Other things drive a little bit, but they're in the margins. So, I actually like that they were simplistic on what they adjusted for. I think sometimes, and I've been guilty of this, we tend to throw the kitchen sink at our adjustments and it's too much, and especially if your adjustments lie between the exposure and the outcome.
So, they're along that causal pathway between those two things. It can give you some funky results that aren't real. So, I appreciated that they did that.
There were no differences between the groups and their baseline outcomes for the most part, except for some key things, and I just want to describe the groups real quick. So, consistent rise was the estrogen went up every day. There was never a decline.
That was almost 6,000 of the 7,000 cycles they had. A single drop was 1,000 patients, and that makes sense. I think most of us, if we're at the end of the stem and the patient drops, we're triggering that day.
We think of it as a sign that the granulosa cells are sort of giving all they've got, and maybe those eggs, it's time for them to come out. Two to four drops, they actually had 200 patients that had two to four drops. Now, that's interesting to me because I rarely let a patient drop that much, unless it's intentional.
Those of us who are older remember coasting, and we were intentionally dropping people, and we do lose eggs when we coast, but we could safely get them to retrieval. So, that group of 200 patients is different. Their AMH was higher.
Their estrogen was higher when they started the antagonist. So, these are good responders, but then they end up using less gonadotropin. So, again, good responders, and their E2 is lower on trigger.
So, this tells me that those 200 patients, the physicians are intentionally slowing them down, but they're probably good prognosis patients. So, that group maybe is a little bit different than someone who we're letting crash for two to four days, just because we're not paying attention. So, what did they find? Their primary outcome, blastocyst.
Five, if you had a consistent rise. 5.2, if you had one drop. 5.9, if you had two to four drops.
So, again, I think that group's probably a special population that we're bringing along, but they're a good responder. That's 16 comparisons, no statistical difference. They then decided to break down AMH patients less than one, AMH patients greater than three, to see if maybe that effect of their ovarian reserve and response was what was driving this.
Big picture, they looked at 32 outcomes, so now we have 48 total outcomes. Three were marginally different. The big take-home is that AMH didn't really affect their response to a drop.
And then, what we all care about, live birth. Live birth was not different in any of these patient groups. So, overall, I think this is a great paper.
I trained Peter through medical school, residency, and fellowship, as did Kate, and when he mentioned that he wanted to do this, I said, yeah, that's great, because we definitely perseverate over this when we see those drops, and this shows us that maybe it's not quite as big of a clinical difference as we might expect. My one caveat is that two- to four-day drop group I really do think is different, and I don't think we can extrapolate that to a sort of normal responder or low responder and just let them keep crashing. I do think from the coasting data, it's very clear you'll lose eggs and embryos if you do that.

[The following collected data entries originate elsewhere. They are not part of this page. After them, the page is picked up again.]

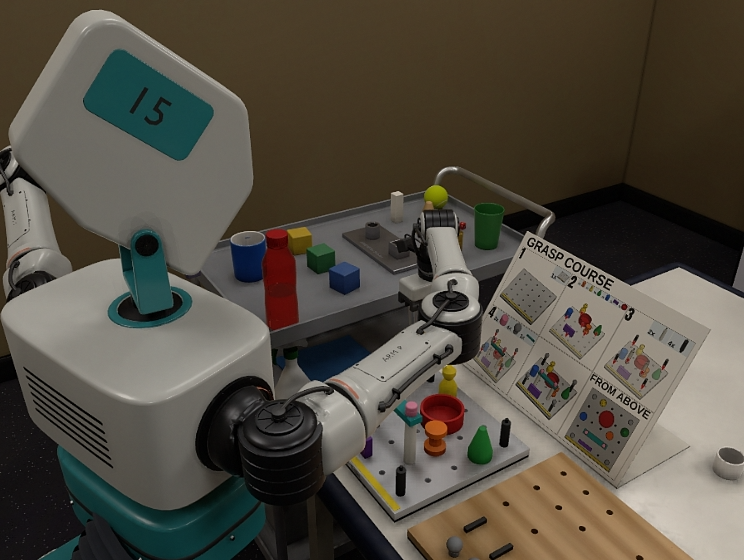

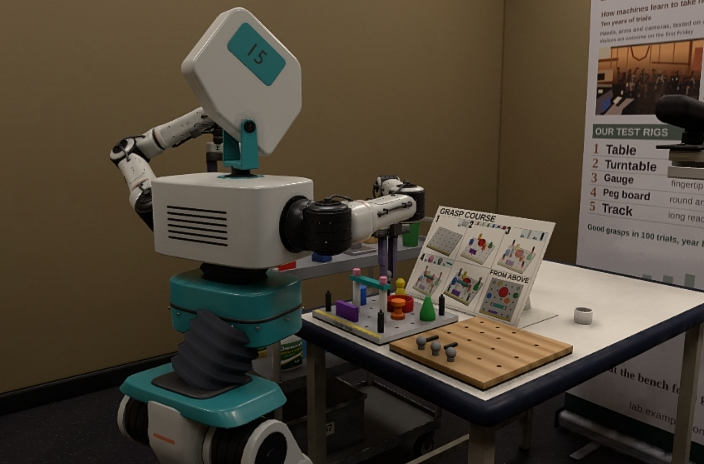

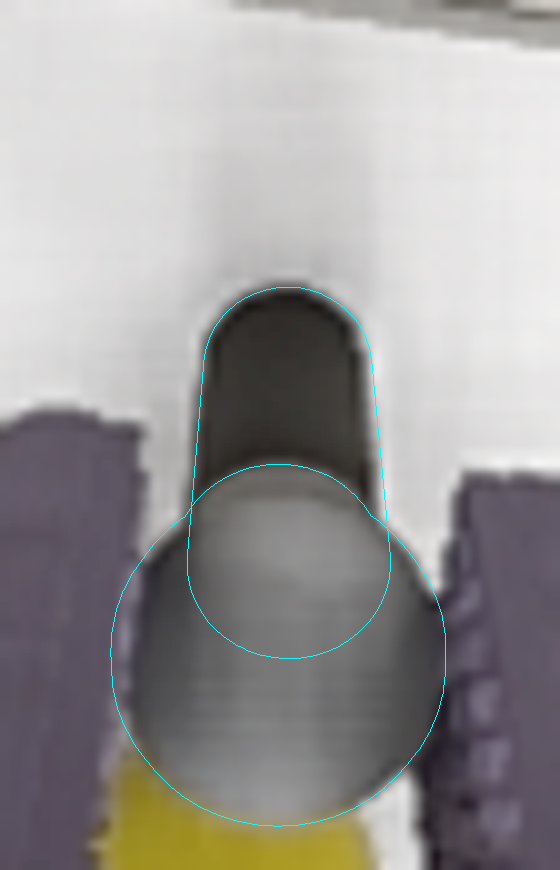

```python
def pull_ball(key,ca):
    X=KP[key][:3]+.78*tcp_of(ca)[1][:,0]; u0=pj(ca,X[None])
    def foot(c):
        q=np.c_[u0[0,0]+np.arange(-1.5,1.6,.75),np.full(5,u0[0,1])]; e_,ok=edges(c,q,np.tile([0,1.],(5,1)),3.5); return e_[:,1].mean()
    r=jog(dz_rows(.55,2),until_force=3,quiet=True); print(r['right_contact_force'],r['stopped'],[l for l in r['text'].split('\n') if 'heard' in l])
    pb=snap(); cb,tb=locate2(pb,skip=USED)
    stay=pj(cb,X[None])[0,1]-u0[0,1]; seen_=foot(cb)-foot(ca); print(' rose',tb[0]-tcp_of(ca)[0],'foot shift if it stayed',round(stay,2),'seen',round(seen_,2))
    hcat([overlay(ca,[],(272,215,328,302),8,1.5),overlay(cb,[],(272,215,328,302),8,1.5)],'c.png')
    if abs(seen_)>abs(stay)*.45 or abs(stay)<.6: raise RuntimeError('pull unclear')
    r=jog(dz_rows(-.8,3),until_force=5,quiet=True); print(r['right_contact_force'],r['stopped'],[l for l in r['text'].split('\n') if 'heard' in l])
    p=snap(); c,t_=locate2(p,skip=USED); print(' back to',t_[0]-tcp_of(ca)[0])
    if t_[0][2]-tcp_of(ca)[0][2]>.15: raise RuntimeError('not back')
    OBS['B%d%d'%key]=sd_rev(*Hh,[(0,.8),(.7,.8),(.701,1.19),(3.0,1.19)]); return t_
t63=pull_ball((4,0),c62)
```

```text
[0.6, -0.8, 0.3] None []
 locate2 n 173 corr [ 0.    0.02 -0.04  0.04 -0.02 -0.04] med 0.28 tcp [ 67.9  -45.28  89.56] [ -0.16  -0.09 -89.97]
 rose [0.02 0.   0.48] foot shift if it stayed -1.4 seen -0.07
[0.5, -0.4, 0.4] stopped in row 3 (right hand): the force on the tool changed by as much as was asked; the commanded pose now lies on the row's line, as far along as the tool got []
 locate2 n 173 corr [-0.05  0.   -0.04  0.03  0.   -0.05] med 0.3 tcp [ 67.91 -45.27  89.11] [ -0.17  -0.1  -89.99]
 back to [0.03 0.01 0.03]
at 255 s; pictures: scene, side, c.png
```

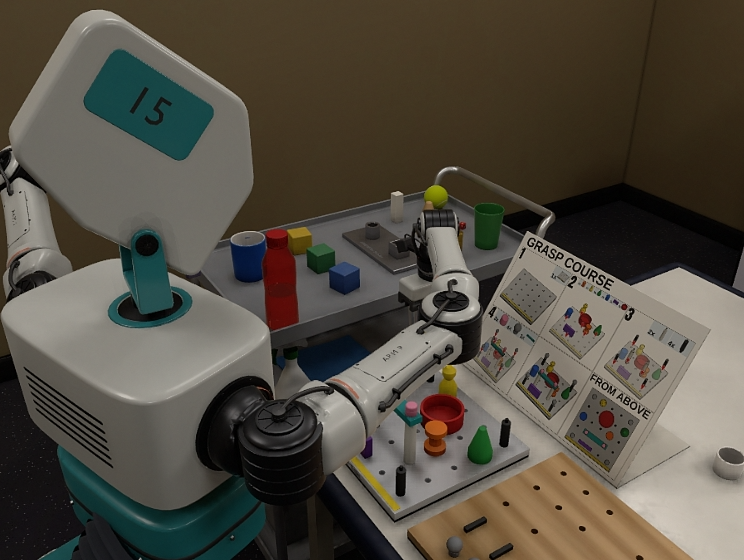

So, that's my two cents on that article. Kate, what do you think? Yeah, the other clinical scenario that this calls to mind for me, in addition to coasting, and I couldn't agree more that that's a very different population than the other two groups that were evaluated, is the patient who starts to plateau or drop who has an isolated lead follicle and a growing secondary cohort, that we start to see that one follicle that was making probably the most estrogen of all start to peter out, and we let that happen to salvage what is overall the greatest good for the greatest number. So, I think while those patients couldn't be specifically teased out in this particular analysis, I think probably that also explains some of what they describe here and overall just clinically reassuring for taking that kind of a strategy, especially now in the era of lots of freeze-only cycles, not so worried about rising progesterone and so on.
Yeah, I guess what I was a little bit curious about was how many of these drops were due to dose reduction versus constant dose followed by drop in estradiol, and I didn't see that in the paper, and I think that those are two different populations. I never worry when we drop a dose or we start antagonist and the estrogen plateaus or drops a little bit. Where I do start to worry is in those older poor responders where they're dropping, and typically, and I know that they excluded all the cycles that were canceled before retrieval, but I think a lot of times when we do see those large drops, we're canceling those patients, and so this study has a little bit of bias in that these were the ones that continued to retrieval, so probably their drops were not quite as significant as those who were canceled.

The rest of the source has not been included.